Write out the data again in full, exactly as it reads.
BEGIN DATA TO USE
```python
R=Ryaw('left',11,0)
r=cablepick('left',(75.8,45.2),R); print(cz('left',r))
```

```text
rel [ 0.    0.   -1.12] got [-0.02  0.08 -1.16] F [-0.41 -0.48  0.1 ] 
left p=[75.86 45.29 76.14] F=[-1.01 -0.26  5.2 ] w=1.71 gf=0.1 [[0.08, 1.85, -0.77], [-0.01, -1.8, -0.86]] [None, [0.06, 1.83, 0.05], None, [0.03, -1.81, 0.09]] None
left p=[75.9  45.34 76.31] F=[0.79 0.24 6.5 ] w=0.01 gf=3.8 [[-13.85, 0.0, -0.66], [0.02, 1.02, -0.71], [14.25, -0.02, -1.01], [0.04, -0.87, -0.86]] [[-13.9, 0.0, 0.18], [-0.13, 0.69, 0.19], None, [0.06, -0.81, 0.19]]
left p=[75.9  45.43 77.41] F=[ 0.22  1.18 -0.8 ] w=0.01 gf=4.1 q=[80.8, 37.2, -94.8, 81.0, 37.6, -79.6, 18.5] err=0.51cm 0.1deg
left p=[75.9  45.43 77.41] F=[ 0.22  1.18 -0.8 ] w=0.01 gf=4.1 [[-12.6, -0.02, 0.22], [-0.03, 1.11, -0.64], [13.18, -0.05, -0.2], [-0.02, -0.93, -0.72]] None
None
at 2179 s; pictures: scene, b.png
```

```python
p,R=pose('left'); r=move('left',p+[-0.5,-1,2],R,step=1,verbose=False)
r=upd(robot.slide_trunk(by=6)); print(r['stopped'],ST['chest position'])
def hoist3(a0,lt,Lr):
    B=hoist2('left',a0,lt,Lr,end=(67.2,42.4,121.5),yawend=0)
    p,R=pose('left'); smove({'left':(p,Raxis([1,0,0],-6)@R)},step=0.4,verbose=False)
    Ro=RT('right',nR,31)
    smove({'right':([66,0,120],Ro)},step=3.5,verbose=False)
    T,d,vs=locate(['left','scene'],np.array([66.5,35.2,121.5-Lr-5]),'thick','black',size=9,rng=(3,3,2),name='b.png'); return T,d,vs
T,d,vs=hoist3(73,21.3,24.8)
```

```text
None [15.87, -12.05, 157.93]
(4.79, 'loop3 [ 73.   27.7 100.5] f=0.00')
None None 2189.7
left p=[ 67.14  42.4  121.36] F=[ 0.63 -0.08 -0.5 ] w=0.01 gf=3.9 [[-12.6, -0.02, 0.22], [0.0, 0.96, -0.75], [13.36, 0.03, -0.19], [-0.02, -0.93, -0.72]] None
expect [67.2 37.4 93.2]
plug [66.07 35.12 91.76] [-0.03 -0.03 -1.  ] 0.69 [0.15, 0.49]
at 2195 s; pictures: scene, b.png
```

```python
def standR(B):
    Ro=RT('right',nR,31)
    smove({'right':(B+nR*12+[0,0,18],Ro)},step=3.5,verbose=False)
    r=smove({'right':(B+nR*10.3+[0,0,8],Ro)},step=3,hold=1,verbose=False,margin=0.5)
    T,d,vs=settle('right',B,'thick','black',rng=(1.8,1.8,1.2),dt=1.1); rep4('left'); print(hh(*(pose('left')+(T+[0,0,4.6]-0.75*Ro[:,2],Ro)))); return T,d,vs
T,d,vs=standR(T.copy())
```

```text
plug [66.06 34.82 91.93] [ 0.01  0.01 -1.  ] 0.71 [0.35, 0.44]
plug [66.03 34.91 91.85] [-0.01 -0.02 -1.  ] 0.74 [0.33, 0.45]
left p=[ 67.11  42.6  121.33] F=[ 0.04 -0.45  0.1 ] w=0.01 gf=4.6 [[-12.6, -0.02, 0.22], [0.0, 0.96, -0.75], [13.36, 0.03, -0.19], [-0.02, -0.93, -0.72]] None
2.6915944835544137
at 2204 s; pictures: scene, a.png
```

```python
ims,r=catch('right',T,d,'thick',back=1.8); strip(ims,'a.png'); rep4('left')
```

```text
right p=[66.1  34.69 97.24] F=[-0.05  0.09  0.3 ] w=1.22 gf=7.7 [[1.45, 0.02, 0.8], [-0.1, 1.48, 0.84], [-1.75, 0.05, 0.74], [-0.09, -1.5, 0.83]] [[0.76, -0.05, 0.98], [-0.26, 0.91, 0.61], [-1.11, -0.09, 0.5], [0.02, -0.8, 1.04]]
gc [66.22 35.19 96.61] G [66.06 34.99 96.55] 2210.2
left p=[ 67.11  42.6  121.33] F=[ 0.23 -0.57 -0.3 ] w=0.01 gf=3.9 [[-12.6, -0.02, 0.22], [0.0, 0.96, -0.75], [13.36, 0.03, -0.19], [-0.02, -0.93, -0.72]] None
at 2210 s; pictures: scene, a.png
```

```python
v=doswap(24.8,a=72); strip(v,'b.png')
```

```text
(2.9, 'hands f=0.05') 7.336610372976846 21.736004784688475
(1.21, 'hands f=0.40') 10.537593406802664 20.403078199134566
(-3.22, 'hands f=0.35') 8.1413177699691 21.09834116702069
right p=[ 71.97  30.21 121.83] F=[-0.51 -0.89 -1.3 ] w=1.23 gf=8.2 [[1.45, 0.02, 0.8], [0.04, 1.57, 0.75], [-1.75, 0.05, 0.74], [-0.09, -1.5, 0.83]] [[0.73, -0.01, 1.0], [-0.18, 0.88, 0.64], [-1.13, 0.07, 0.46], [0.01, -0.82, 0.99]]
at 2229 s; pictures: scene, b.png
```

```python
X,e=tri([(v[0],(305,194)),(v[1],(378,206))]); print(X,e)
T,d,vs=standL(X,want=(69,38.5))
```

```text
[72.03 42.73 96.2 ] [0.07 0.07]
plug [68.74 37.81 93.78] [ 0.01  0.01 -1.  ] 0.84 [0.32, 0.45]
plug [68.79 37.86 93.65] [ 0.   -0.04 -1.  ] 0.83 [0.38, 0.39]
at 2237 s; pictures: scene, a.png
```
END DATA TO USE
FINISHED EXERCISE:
```python
R=Ryaw('left',11,0)
r=cablepick('left',(75.8,45.2),R); print(cz('left',r))
```

```text
rel [ 0.    0.   -1.12] got [-0.02  0.08 -1.16] F [-0.41 -0.48  0.1 ] 
left p=[75.86 45.29 76.14] F=[-1.01 -0.26  5.2 ] w=1.71 gf=0.1 [[0.08, 1.85, -0.77], [-0.01, -1.8, -0.86]] [None, [0.06, 1.83, 0.05], None, [0.03, -1.81, 0.09]] None
left p=[75.9  45.34 76.31] F=[0.79 0.24 6.5 ] w=0.01 gf=3.8 [[-13.85, 0.0, -0.66], [0.02, 1.02, -0.71], [14.25, -0.02, -1.01], [0.04, -0.87, -0.86]] [[-13.9, 0.0, 0.18], [-0.13, 0.69, 0.19], None, [0.06, -0.81, 0.19]]
left p=[75.9  45.43 77.41] F=[ 0.22  1.18 -0.8 ] w=0.01 gf=4.1 q=[80.8, 37.2, -94.8, 81.0, 37.6, -79.6, 18.5] err=0.51cm 0.1deg
left p=[75.9  45.43 77.41] F=[ 0.22  1.18 -0.8 ] w=0.01 gf=4.1 [[-12.6, -0.02, 0.22], [-0.03, 1.11, -0.64], [13.18, -0.05, -0.2], [-0.02, -0.93, -0.72]] None
None
at 2179 s; pictures: scene, b.png
```

```python
p,R=pose('left'); r=move('left',p+[-0.5,-1,2],R,step=1,verbose=False)
r=upd(robot.slide_trunk(by=6)); print(r['stopped'],ST['chest position'])
def hoist3(a0,lt,Lr):
    B=hoist2('left',a0,lt,Lr,end=(67.2,42.4,121.5),yawend=0)
    p,R=pose('left'); smove({'left':(p,Raxis([1,0,0],-6)@R)},step=0.4,verbose=False)
    Ro=RT('right',nR,31)
    smove({'right':([66,0,120],Ro)},step=3.5,verbose=False)
    T,d,vs=locate(['left','scene'],np.array([66.5,35.2,121.5-Lr-5]),'thick','black',size=9,rng=(3,3,2),name='b.png'); return T,d,vs
T,d,vs=hoist3(73,21.3,24.8)
```

```text
None [15.87, -12.05, 157.93]
(4.79, 'loop3 [ 73.   27.7 100.5] f=0.00')
None None 2189.7
left p=[ 67.14  42.4  121.36] F=[ 0.63 -0.08 -0.5 ] w=0.01 gf=3.9 [[-12.6, -0.02, 0.22], [0.0, 0.96, -0.75], [13.36, 0.03, -0.19], [-0.02, -0.93, -0.72]] None
expect [67.2 37.4 93.2]
plug [66.07 35.12 91.76] [-0.03 -0.03 -1.  ] 0.69 [0.15, 0.49]
at 2195 s; pictures: scene, b.png
```

```python
def standR(B):
    Ro=RT('right',nR,31)
    smove({'right':(B+nR*12+[0,0,18],Ro)},step=3.5,verbose=False)
    r=smove({'right':(B+nR*10.3+[0,0,8],Ro)},step=3,hold=1,verbose=False,margin=0.5)
    T,d,vs=settle('right',B,'thick','black',rng=(1.8,1.8,1.2),dt=1.1); rep4('left'); print(hh(*(pose('left')+(T+[0,0,4.6]-0.75*Ro[:,2],Ro)))); return T,d,vs
T,d,vs=standR(T.copy())
```

```text
plug [66.06 34.82 91.93] [ 0.01  0.01 -1.  ] 0.71 [0.35, 0.44]
plug [66.03 34.91 91.85] [-0.01 -0.02 -1.  ] 0.74 [0.33, 0.45]
left p=[ 67.11  42.6  121.33] F=[ 0.04 -0.45  0.1 ] w=0.01 gf=4.6 [[-12.6, -0.02, 0.22], [0.0, 0.96, -0.75], [13.36, 0.03, -0.19], [-0.02, -0.93, -0.72]] None
2.6915944835544137
at 2204 s; pictures: scene, a.png
```

```python
ims,r=catch('right',T,d,'thick',back=1.8); strip(ims,'a.png'); rep4('left')
```

```text
right p=[66.1  34.69 97.24] F=[-0.05  0.09  0.3 ] w=1.22 gf=7.7 [[1.45, 0.02, 0.8], [-0.1, 1.48, 0.84], [-1.75, 0.05, 0.74], [-0.09, -1.5, 0.83]] [[0.76, -0.05, 0.98], [-0.26, 0.91, 0.61], [-1.11, -0.09, 0.5], [0.02, -0.8, 1.04]]
gc [66.22 35.19 96.61] G [66.06 34.99 96.55] 2210.2
left p=[ 67.11  42.6  121.33] F=[ 0.23 -0.57 -0.3 ] w=0.01 gf=3.9 [[-12.6, -0.02, 0.22], [0.0, 0.96, -0.75], [13.36, 0.03, -0.19], [-0.02, -0.93, -0.72]] None
at 2210 s; pictures: scene, a.png
```

```python
v=doswap(24.8,a=72); strip(v,'b.png')
```

```text
(2.9, 'hands f=0.05') 7.336610372976846 21.736004784688475
(1.21, 'hands f=0.40') 10.537593406802664 20.403078199134566
(-3.22, 'hands f=0.35') 8.1413177699691 21.09834116702069
right p=[ 71.97  30.21 121.83] F=[-0.51 -0.89 -1.3 ] w=1.23 gf=8.2 [[1.45, 0.02, 0.8], [0.04, 1.57, 0.75], [-1.75, 0.05, 0.74], [-0.09, -1.5, 0.83]] [[0.73, -0.01, 1.0], [-0.18, 0.88, 0.64], [-1.13, 0.07, 0.46], [0.01, -0.82, 0.99]]
at 2229 s; pictures: scene, b.png
```

```python
X,e=tri([(v[0],(305,194)),(v[1],(378,206))]); print(X,e)
T,d,vs=standL(X,want=(69,38.5))
```

```text
[72.03 42.73 96.2 ] [0.07 0.07]
plug [68.74 37.81 93.78] [ 0.01  0.01 -1.  ] 0.84 [0.32, 0.45]
plug [68.79 37.86 93.65] [ 0.   -0.04 -1.  ] 0.83 [0.38, 0.39]
at 2237 s; pictures: scene, a.png
```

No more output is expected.